17. The weak formulation of the Poisson equation#

We are now able to give a precise definition of the weak formulation of the Poisson problem as introduced in the first unit, and analyze the existence and uniqueness of a weak solution.

Let \(\Omega\) be a bounded domain. Its boundary \(\partial \Omega\) is decomposed as \(\partial \Omega = \Gamma_D \cup \Gamma_N \cup \Gamma_R\) according to Dirichlet, Neumann and Robin boundary conditions.


  • \(u_D \in H^{1/2}(\Gamma_D)\),

  • \(f \in L_2(\Omega)\),

  • \(g \in L_2(\Gamma_N \cup \Gamma_R)\),

  • \(\alpha \in L_\infty(\Gamma_D), \alpha \geq 0\).

Assume that there holds

  • The Dirichlet part has positive measure \(| \Gamma_D | > 0\),

  • or the Robin term has positive contribution \(\int_{\Gamma_R} \alpha \, dx > 0\).

Define the Hilbert space

\[ V := H^1(\Omega), \]

the closed sub-space

\[ V_0 = \{ v : \operatorname{tr}_{\Gamma_D} \, v = 0 \}, \]

and the linear manifold

\[ V_D = \{ u \in V : \operatorname{tr}_{\Gamma_D} \, u = u_D \}. \]

Define the bilinear-form \(A(.,.) : V \times V \rightarrow {\mathbb R}\)

\[ A(u,v) = \int_\Omega \nabla u \, \nabla v \, dx + \int_{\Gamma_R} \alpha u v \, ds \]

and the linear form

\[ f(v) = \int_\Omega f v \, dx + \int_{\Gamma_N \cup \Gamma_R} g v \, dx. \]

Theorem: The weak formulation of the Poisson problem: find \(u \in V_D\) such that

\[ A(u,v) = f(v) \qquad \forall \, v \in V_0 \]

has a unique solution \(u \in V\).

Proof: The bilinear-form \(A(.,.)\) and the linear-form \(f(.)\) are continuous on \(V\). Tartar’s theorem of equivalent norms proves that \(A(.,.)\) is coercive on \(V_0\).

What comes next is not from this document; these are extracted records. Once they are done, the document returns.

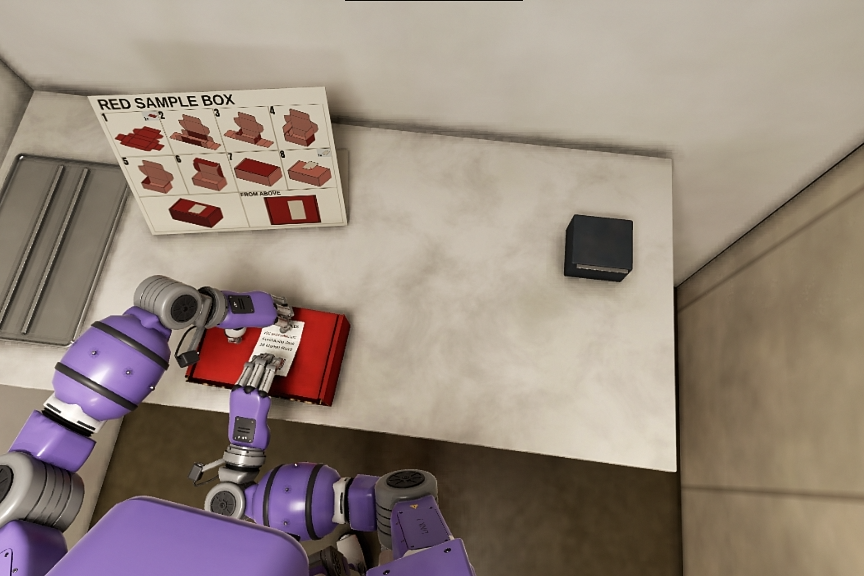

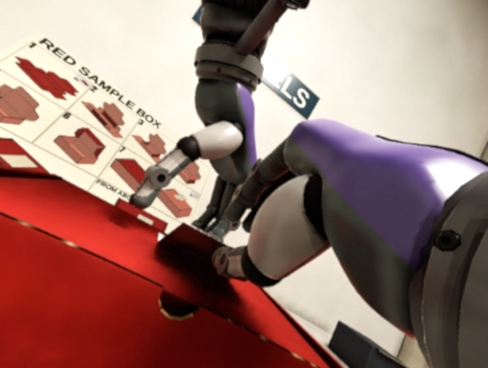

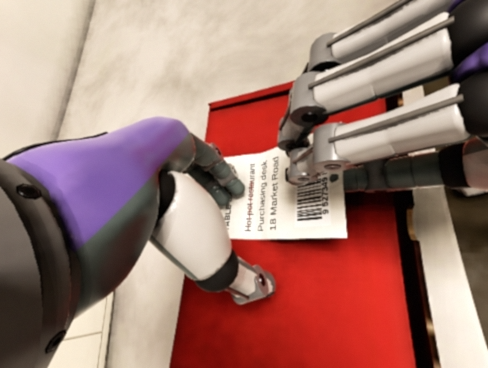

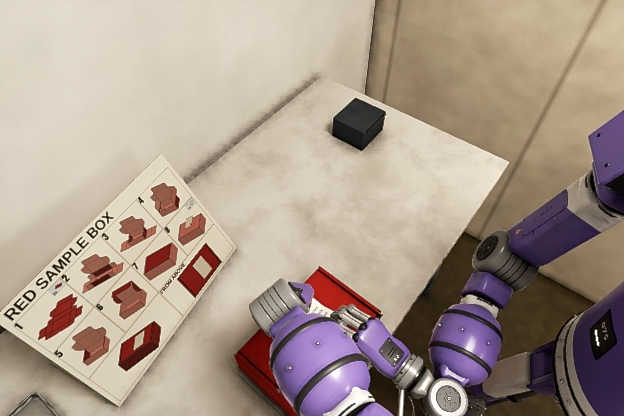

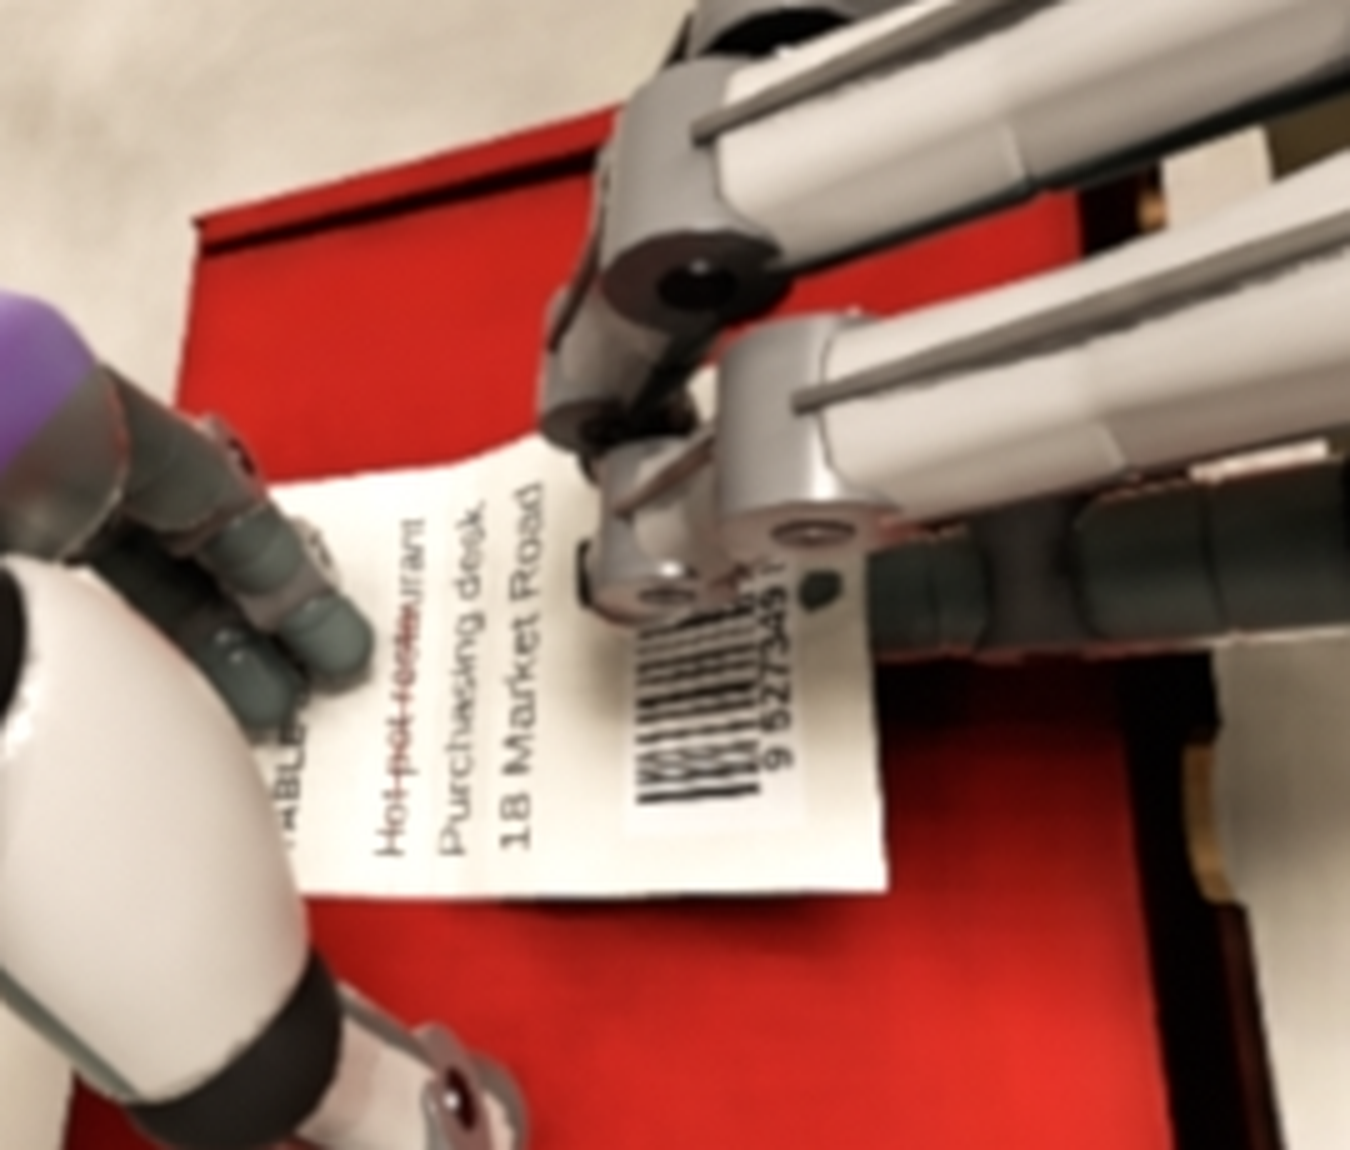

Since \(u_D\) is in the closed range of \(\operatorname{tr}_{\Gamma_D}\), there exists an \(\tilde u_D \in V_D\) such that

\[ \operatorname{tr} \, \tilde u_D = u_D \qquad \mbox{and} \qquad \| \tilde u_D \|_V \preceq \| u_D \|_{H^{1/2}(\Gamma_D)} \]

Now, pose the problem: Find \(z \in V_0\) such that

\[ A(z,v) = f(v) - A(\widetilde u_D, v) \qquad \forall \, v \in V_0. \]

The right hand side is the evaluation of the continuous linear form \(f(.) - A(\widetilde u_D, .)\) on \(V_0\). Due to Lax-Milgram, there exists a unique solution \(z\). Then, \(u := \widetilde u_D + z\) solves the weak formulation of the problem. The choice of \(\widetilde u_D\) is not unique, but, the constructed \(u\) is unique. \(\Box\)

17.1. Shift theorems#

Let us restrict to Dirichlet boundary conditions \(u_D = 0\) on the whole boundary. The variational problem: Find \(u \in V_0\) such that

\[ A(u,v) = f(v) \qquad \forall \, v \in V_0 \]

is well defined for all \(f \in V_0^\ast\), and, due to Lax-Milgram there holds

\[ \| u \|_{V_0} \leq c \| f \|_{V_0^\ast}. \]

Vice versa, the bilinear-form defines the linear functional \(A(u,.)\) with norm

\[ \| A(u,.) \|_{V_0^\ast} \leq c \| u \|_{V_0} \]

This dual space is called \(H^{-1}\):

\[ H^{-1} := [H_0^1(\Omega)]^\ast \]

Since \(H_0^1 \subset L_2\), there is \(L_2 \subset H^{-1}(\Omega)\). All negative spaces are defined as \(H^{-s}(\Omega) := [H_0^s]^\ast(\Omega)\), for \(s \in {\mathbb R}^+\). There holds

\[ \ldots H_0^{2} \subset H_0^{1} \subset L_2 \subset H^{-1} \subset H^{-2} \ldots \]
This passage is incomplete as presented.